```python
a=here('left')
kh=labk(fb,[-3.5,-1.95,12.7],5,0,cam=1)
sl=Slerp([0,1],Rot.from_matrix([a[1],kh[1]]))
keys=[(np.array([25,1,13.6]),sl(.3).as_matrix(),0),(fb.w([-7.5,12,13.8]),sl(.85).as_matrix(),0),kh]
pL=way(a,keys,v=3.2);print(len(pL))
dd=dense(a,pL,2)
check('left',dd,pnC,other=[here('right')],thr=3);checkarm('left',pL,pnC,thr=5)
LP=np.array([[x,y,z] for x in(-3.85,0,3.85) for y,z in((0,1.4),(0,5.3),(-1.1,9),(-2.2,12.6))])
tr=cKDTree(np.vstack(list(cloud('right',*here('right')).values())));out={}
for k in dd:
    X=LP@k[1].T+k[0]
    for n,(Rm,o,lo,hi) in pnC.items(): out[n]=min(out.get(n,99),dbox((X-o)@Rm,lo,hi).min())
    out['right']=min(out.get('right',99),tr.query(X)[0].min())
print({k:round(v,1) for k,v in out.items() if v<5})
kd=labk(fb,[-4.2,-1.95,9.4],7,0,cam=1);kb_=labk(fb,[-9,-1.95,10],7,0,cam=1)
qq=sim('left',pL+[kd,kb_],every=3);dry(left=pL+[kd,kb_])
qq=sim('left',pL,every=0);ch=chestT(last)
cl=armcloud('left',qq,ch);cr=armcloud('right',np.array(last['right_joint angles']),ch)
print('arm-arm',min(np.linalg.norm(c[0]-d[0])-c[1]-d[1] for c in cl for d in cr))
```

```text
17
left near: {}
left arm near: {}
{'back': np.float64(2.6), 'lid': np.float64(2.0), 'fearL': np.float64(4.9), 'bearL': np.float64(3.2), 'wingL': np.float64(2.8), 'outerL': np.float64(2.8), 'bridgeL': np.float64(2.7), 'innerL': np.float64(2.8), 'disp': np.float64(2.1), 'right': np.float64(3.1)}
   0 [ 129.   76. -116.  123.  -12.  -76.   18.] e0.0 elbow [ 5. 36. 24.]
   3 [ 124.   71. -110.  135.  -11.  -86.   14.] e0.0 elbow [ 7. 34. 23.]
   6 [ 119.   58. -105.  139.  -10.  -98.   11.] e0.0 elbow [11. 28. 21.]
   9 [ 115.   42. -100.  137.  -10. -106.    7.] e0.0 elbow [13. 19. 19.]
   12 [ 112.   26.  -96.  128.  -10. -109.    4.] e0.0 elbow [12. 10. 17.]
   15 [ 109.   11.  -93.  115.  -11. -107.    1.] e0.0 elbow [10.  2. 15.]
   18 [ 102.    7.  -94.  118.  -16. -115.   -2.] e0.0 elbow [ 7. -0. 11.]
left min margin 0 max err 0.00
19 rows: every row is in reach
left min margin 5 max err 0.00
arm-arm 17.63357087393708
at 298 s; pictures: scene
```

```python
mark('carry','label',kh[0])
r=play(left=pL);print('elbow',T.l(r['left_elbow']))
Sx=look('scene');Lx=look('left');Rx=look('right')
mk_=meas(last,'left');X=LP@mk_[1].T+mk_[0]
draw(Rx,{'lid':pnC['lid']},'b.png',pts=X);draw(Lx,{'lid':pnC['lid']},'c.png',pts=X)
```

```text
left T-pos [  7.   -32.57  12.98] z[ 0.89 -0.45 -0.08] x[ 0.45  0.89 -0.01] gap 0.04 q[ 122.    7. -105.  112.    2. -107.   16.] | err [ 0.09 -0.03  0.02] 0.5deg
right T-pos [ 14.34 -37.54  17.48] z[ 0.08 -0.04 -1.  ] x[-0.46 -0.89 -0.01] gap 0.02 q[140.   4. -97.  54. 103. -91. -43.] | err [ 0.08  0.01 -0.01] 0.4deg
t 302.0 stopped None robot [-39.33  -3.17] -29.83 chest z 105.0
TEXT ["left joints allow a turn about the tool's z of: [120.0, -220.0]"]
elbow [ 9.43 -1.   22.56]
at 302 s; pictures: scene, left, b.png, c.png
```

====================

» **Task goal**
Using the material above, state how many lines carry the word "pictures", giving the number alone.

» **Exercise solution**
2